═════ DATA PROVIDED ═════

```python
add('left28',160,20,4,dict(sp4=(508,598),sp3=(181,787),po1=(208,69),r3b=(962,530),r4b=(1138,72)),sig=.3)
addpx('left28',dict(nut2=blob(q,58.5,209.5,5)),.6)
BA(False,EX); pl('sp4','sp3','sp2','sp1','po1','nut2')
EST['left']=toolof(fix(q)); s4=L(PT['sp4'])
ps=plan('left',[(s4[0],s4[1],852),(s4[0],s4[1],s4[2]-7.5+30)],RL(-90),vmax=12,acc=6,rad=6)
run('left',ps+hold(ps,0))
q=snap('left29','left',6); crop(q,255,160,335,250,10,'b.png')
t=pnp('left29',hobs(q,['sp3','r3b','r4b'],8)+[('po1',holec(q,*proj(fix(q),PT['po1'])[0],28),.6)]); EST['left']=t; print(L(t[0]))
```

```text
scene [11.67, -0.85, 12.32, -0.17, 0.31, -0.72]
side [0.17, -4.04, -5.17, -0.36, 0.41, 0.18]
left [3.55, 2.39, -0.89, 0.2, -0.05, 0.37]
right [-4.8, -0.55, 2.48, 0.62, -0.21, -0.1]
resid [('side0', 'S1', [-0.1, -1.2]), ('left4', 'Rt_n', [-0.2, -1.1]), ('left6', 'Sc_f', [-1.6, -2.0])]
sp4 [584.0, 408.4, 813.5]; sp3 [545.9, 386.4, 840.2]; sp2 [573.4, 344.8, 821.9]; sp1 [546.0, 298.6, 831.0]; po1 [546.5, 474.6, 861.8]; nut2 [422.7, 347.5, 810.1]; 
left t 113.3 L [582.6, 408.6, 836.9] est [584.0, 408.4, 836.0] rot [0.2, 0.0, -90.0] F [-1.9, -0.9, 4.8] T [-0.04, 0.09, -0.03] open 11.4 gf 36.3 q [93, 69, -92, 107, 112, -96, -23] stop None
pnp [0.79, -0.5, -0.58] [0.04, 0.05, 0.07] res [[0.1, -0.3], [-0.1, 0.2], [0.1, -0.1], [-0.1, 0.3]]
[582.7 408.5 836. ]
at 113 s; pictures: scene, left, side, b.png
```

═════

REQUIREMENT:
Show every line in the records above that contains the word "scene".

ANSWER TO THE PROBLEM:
scene [11.67, -0.85, 12.32, -0.17, 0.31, -0.72]
at 113 s; pictures: scene, left, side, b.png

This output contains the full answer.